Given the explicit bias of the agency, those companies seeking roaming agreements will surely shave their best offers by a significant amount.
Unfortunately, Mr. Genachowski’s disingenuous stance on price regulation is not new to the Data Roaming Order. We have seen this move before. Take for example the FCC’s Open Internet Order, where by limiting free and independent price setting by Broadband Service Providers (BSPs), the Commission unquestionably imposes price regulation.
To demonstrate this fact, consider first the “No Blocking” principle. The Commission defines “No Blocking” as follows: “Fixed broadband providers may not block lawful content, applications, services, or non-harmful devices; mobile broadband providers may not block lawful websites, or block applications that compete with their voice or video telephony services…” (Open Internet Order at ¶ 1.) Requiring that BSPs permit access to lawful content does not, however, mandate on what terms such access is provided. A clever BSP may evade the requirement by placing a very high price on such access. At some rate level, a pricing solution is equally as effective as outright blocking. (That is, assuming the pricing solution can be efficiently established and compliance monitored.) Consequently, as in all cases of mandated “interconnection” or “access,” the next question must be “at what price” will such access will occur? That price, as determined by the FCC’s Open Internet Order, is zero. As stated in the Order,
To the extent that a content, application, or service provider could avoid being blocked only by paying a fee, charging such a fee would not be permissible under these rules. (Id. at ¶ 67.)
Plainly, the Open Internet Order includes price regulation: “paying a fee” is “not [] permissible under these rules.”
Price regulation is also embedded in the “No Unreasonable Discrimination” principle.
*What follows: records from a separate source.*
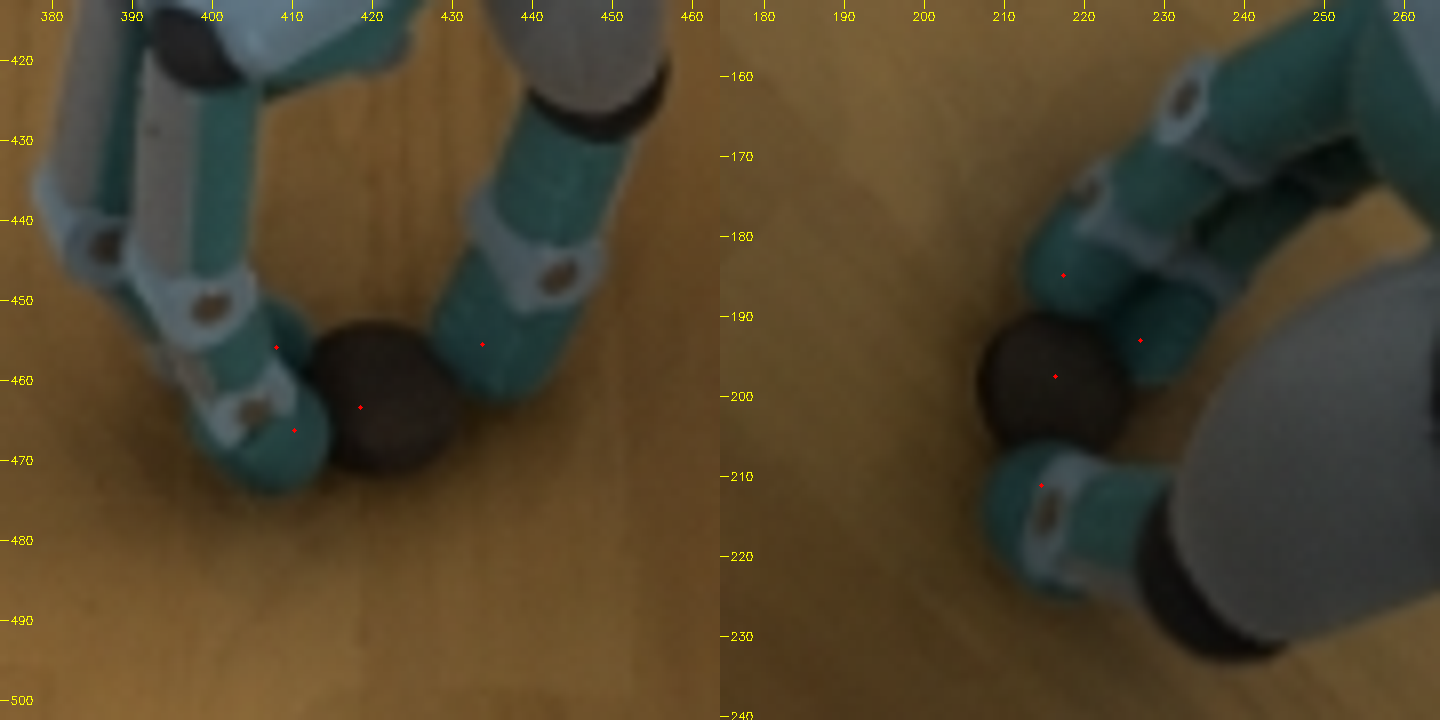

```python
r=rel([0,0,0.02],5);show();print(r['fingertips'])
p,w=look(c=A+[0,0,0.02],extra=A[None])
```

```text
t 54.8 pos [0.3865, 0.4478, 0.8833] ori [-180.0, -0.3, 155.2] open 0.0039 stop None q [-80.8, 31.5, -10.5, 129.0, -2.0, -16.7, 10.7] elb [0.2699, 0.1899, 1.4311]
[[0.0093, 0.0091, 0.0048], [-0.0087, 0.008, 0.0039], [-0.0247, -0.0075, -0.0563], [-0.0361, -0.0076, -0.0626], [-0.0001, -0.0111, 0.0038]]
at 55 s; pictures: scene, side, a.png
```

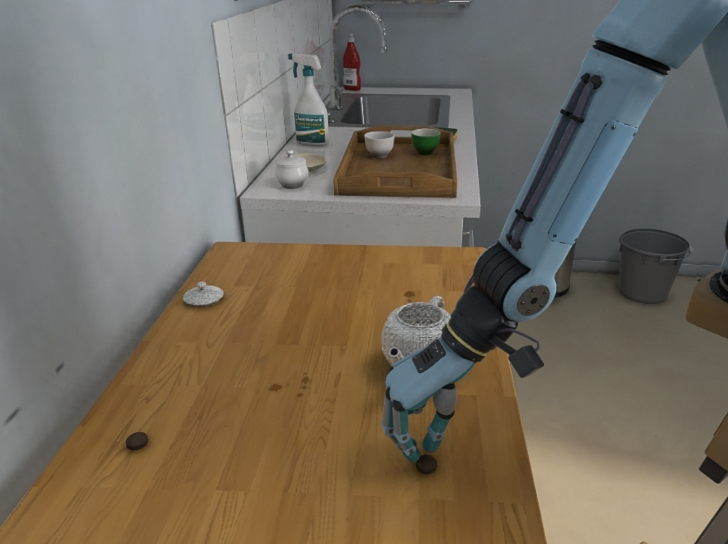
In the Open Internet Order, the agency expresses concern about BSPs offering “pay for prioritization” services, where, say, a content provider may wish to increase the quality of a video stream to its customer. (For an analysis of the deleterious effects of prohibitions on pay for prioritization, see our earlier paper Network Neutrality and Foreclosing Market Exchange that was later published in the International Journal of Management and Network Economics.) Specifically, the agency states,
For a number of reasons [] a commercial arrangement between a broadband provider and a third party to directly or indirectly favor some traffic over other traffic in the broadband Internet access service connection to a subscriber of the broadband provider (i.e., “pay for priority”) would raise significant cause for concern. (Id. at ¶ 76.)
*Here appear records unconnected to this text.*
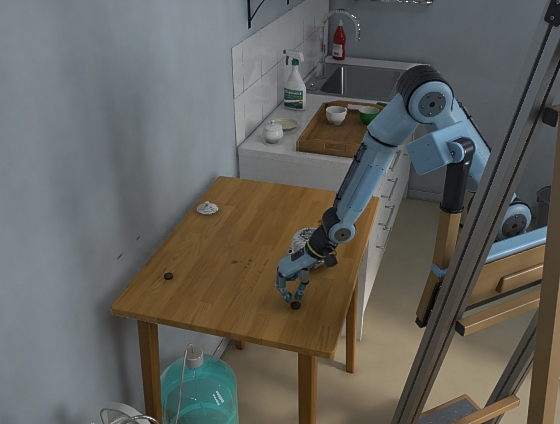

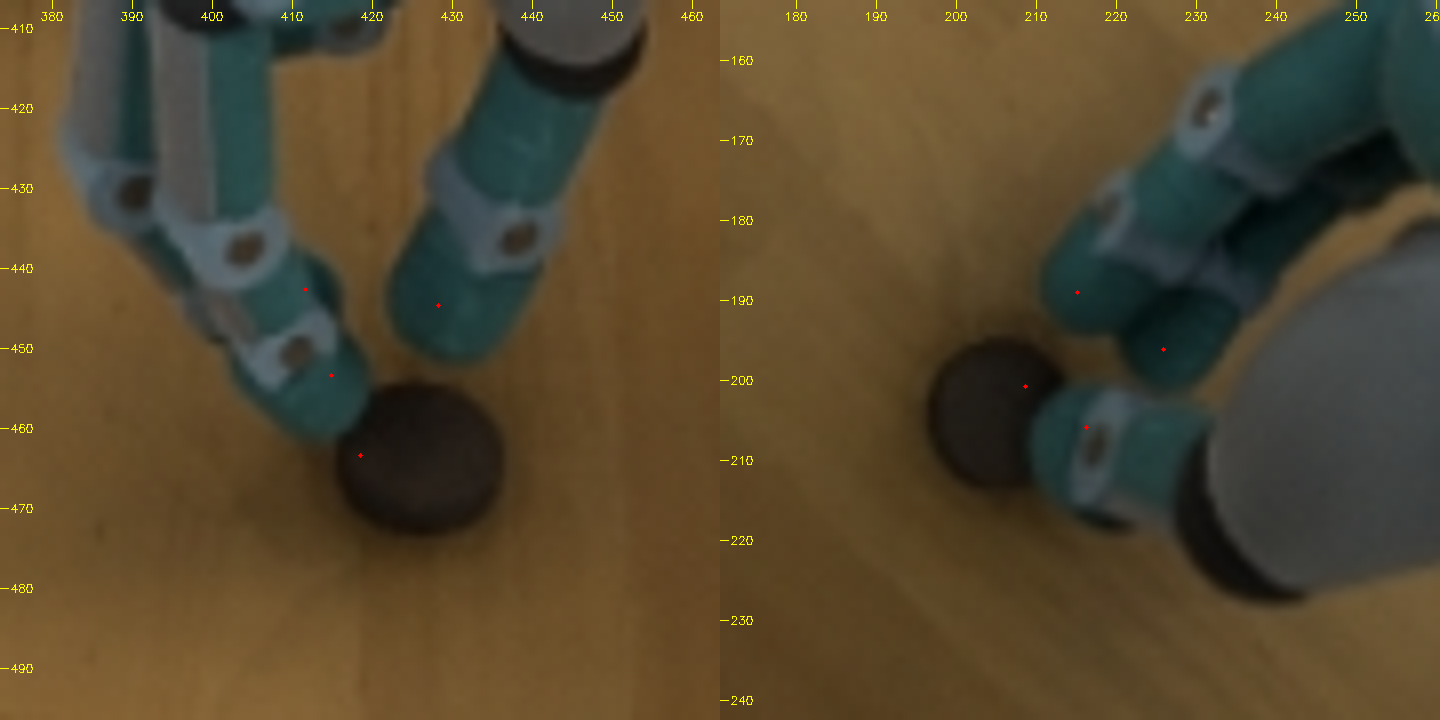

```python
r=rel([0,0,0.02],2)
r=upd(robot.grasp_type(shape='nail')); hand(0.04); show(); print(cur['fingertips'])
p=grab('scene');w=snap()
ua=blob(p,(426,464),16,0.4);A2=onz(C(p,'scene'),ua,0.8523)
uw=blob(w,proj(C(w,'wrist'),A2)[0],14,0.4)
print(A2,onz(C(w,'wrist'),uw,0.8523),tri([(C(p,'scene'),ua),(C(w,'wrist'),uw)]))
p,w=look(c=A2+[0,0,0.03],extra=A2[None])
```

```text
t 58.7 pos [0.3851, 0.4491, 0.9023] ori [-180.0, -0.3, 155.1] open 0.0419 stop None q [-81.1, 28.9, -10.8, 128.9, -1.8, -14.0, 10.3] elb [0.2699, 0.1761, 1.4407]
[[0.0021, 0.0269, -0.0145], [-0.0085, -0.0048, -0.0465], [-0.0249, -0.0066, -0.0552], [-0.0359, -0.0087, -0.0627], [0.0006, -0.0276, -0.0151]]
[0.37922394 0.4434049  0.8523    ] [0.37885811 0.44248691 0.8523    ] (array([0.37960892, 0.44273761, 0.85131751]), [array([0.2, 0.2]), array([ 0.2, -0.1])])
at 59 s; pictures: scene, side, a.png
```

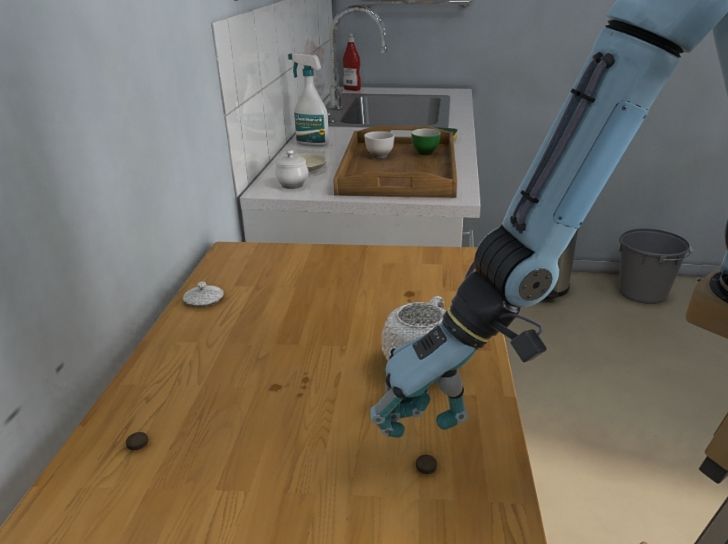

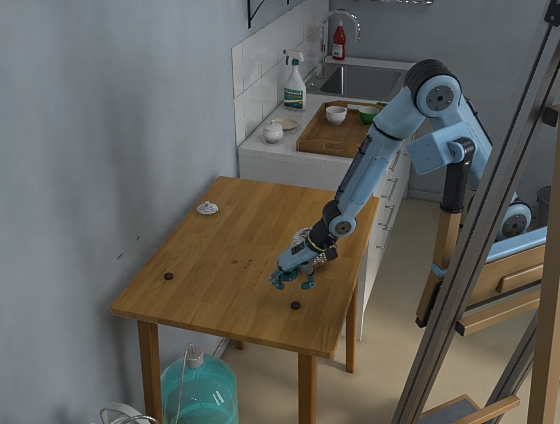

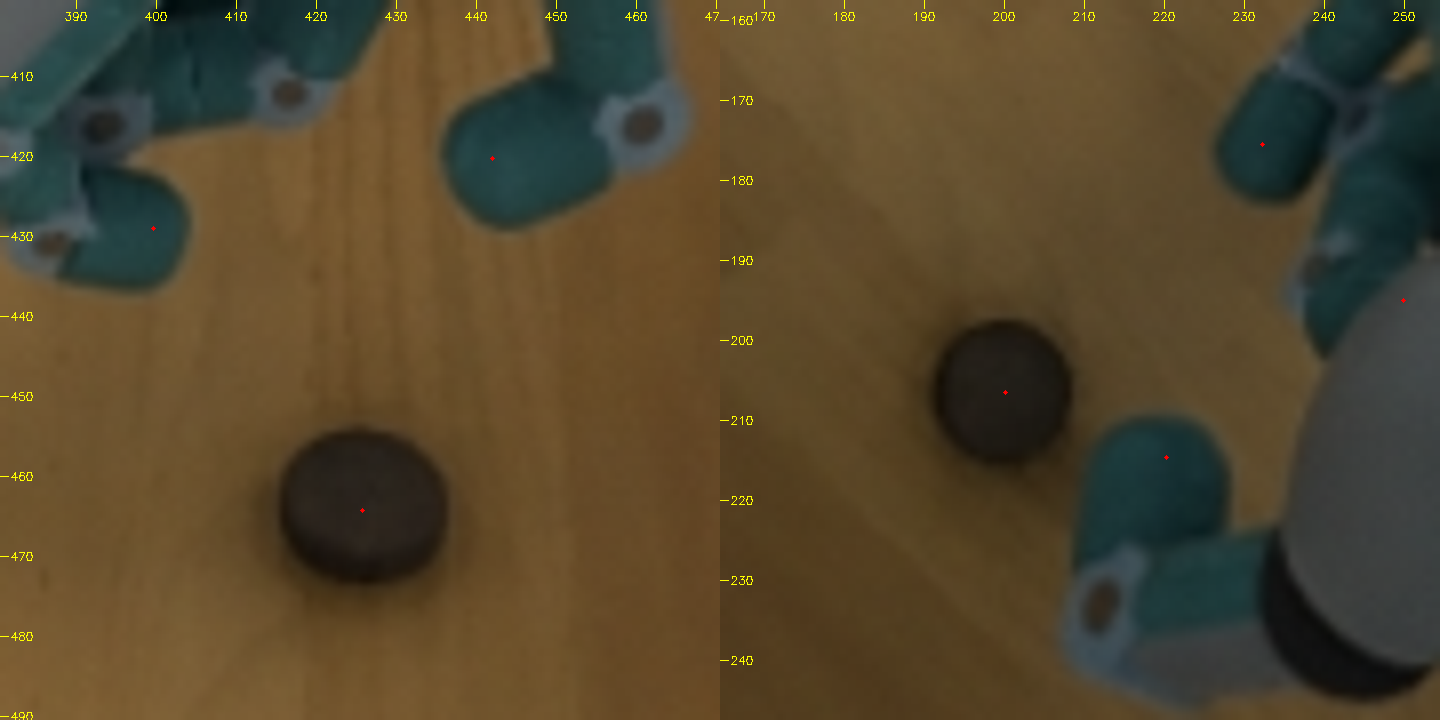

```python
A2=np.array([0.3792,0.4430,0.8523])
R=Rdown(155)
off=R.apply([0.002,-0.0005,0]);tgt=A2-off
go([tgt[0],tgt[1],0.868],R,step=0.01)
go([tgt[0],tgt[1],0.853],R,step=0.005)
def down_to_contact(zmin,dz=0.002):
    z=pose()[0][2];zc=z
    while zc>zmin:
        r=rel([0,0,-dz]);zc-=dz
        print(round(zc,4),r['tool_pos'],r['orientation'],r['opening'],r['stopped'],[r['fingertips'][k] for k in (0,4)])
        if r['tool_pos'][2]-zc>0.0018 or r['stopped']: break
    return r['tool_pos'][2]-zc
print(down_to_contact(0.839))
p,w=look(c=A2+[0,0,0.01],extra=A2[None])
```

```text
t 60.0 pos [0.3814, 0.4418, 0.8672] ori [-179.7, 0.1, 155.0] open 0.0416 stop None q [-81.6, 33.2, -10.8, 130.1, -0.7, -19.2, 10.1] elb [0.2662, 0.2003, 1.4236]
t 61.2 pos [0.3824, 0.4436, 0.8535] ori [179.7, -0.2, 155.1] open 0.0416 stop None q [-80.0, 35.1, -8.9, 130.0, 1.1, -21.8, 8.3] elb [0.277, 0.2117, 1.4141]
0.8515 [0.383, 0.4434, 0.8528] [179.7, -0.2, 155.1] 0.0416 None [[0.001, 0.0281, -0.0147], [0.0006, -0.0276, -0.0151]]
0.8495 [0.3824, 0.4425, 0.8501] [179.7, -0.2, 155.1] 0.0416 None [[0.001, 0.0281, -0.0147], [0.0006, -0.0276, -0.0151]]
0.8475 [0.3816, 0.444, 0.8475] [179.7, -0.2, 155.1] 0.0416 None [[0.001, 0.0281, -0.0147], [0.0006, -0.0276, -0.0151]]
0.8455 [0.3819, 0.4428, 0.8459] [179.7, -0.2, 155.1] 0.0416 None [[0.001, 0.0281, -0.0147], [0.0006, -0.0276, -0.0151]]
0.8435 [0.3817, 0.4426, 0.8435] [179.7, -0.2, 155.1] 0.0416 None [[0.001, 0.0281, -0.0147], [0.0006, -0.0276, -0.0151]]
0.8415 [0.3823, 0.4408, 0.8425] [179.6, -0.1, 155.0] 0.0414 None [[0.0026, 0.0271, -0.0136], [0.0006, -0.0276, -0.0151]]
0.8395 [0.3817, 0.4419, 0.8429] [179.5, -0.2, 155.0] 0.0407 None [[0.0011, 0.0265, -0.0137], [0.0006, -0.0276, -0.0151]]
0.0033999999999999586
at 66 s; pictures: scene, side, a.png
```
Oddly, the Commission’s decision reaches the conclusion that paying for a higher quality service is a “significant cause for concern.” In response to this “cause for concern,” the Commission imposes pricing constraints on BSPs: “… as a general matter, it is unlikely that pay for priority would satisfy the ‘no unreasonable discrimination’ standard.” (Id.) Again, the Commission has exerted authority over the pricing decisions of BSPs, blocking the providers from selling services of value to its users.
With its Data Roaming Order and its Open Internet Order, the Commission again widens the “Broadband Credibility Gap” with consumers, Wall Street, Capitol Hill and telecom professionals alike. Price regulation in the communications sector is on the rise. Unlike traditional price regulation, which aims to lower the bills of households, the new regulation is aimed at shifting rents across major industry players. In this regulatory game among giants, consumers are just pawns. Accordingly, if this Administration is permitted a free hand to conduct a crucial voluntary incentive auction for scarce beachfront commercial spectrum, should we expect the agency to turn over a new leaf and focus on consumers rather than rent shifting among firms? I think not.